しかも、ひとりっ子で、近所の兄弟姉妹をうらやましく思っていたから、『お姉さんになる』と大喜び。
しかし、家に引き取られて来たのは、薄汚れた捨て子のような少女。
落胆したものの、両親に『仲良くしてね』と言われた。
素直にガンバっていたが、これが手に負えない相手だった。
噛む、引っ掻く、暴れる、ご飯を散らかす、テーブルで食べない、あちこち食べ残しを隠す、お風呂どころかシャワーすら嫌がる、臭くて汚いのに着替えない……等々、もう散々だ。
まるで、拾われてきたばかりの野良ネコ。
いや、人間を殴り倒さないだけ、野良ネコの方がマシだった。
武術名門の本家直系の血は、アゼリアの身にも間違いなく流れていた。
それも、本家道場のエリートな子ども達と比べても、抜群の才能。
しかし、アゼリアは言動だけでなく、道場での訓練すら野生動物じみていた。
狂犬のように歯をむいて威嚇し、途中で木剣を投げつけ、最後は馬乗りになって殴り続ける。
剣術よりケンカ殺法で勝ち抜くアゼリアは、周囲から不評を買い、徐々に孤立する事になる。
そしてカイさん自身は、アゼリアからケガをさせられた友人や親戚の子ども達に、代わりに文句を言われ続ける日々。

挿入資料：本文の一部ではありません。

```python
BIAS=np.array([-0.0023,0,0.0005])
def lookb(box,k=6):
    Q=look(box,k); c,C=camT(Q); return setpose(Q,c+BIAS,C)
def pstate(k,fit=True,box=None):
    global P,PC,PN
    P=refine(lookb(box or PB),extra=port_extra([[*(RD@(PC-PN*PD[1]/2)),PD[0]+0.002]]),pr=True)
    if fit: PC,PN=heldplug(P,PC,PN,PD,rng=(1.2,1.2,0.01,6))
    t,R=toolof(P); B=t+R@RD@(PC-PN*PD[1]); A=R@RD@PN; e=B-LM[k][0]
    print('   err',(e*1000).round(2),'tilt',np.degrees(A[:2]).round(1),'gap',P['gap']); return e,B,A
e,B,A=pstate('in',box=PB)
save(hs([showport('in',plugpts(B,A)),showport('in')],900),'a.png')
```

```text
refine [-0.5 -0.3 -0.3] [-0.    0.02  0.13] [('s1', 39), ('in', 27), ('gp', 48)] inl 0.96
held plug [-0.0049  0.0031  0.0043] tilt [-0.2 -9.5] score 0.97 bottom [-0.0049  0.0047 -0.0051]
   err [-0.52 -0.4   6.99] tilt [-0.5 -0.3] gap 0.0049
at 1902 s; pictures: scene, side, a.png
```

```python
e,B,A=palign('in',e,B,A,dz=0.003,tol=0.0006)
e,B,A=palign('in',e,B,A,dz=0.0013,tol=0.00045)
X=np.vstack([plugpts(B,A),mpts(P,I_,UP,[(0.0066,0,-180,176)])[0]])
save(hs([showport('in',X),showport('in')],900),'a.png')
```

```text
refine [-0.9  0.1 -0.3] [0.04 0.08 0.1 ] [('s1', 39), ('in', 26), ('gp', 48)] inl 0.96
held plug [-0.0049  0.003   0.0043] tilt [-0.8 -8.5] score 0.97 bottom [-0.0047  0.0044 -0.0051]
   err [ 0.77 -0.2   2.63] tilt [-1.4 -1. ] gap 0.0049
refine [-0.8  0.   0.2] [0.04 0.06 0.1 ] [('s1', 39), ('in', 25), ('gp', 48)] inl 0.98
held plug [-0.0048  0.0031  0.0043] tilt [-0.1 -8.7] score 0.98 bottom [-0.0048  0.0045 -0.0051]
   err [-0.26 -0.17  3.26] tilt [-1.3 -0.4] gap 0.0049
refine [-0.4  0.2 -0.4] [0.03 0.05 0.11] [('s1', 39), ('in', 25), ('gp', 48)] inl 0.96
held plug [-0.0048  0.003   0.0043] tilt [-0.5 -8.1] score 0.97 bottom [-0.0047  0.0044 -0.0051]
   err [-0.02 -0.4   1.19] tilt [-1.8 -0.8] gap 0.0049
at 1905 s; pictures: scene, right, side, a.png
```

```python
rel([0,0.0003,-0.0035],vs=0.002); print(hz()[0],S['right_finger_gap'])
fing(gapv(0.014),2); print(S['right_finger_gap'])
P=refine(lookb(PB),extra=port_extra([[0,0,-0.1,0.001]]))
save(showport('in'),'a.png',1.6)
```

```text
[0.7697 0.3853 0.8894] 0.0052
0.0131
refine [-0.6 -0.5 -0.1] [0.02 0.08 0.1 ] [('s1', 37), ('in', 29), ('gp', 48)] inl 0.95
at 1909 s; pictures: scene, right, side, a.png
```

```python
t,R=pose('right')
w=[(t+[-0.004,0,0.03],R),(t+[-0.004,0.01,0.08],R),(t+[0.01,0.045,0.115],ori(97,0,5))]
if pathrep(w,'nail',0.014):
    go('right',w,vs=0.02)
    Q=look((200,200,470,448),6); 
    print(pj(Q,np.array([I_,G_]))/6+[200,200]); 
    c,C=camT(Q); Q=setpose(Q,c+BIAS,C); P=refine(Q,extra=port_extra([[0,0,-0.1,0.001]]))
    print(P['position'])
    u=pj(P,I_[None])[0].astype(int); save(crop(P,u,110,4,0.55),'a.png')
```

ストレスから、自宅でアゼリアと顔を会わせるたびにケンカばかり。
注意を聞かず、すぐに噛みつき、引っ掻くアゼリアに、徐々に相手にする事すらイヤになってくる。
ついには、完全に口を利かなくなってしまった。
いやそれどころか、アゼリアと関係のこじれたカイさんは、いっしょに食卓を囲む事さえ嫌がった。
そんな冷え切った関係のまま、2年か3年か。
ついに決定的な出来事が起きる。
父親のクルスさんが長期間の出張をするから、カイさんの誕生日パーティを前倒しにする事になった。
当時13歳のカイさん。
すでに<四環許し>の秀才で、身長も大人に近づいたが、まだまだ家族に甘えたい年頃。
誕生日祝いのメインは、大好きな母親エリーさんの特製ケーキ。
帝都のお菓子屋さんどこの店よりも美味しい。
そんな大好きな母のケーキ ──
── それが、アゼリアに全て食べ尽くされていた。
結果、子ども2人の無視し合う冷戦が終了して、ご家庭で大戦争が勃発。
「アンタなんか、ウチの子じゃない!
親に捨てられた、要らない子のくせに!
パパもママも私の親よ、アンタの親なんかじゃない!
どっか行って、居なくなって、二度と顔を見せないで!」
大好きなパパとママに『仲良くしてね』と頼まれた。
だから、良い子のカイさんは必死にガマンして、ずっと心の中に不満を抑えてきた。
その日、今までの全てが大爆発してしまった。
言ってはいけない事を、たくさん言ってしまった。
夜は、泣き疲れて、いつの間にか寝付いていた。
私は悪くない、あの子が悪い。
でも言い過ぎた、傷つけてしまった。
いやいい気味だ、アイツは反省した方がいい。
でも謝った方がいいかな。
いいや私は間違っていない。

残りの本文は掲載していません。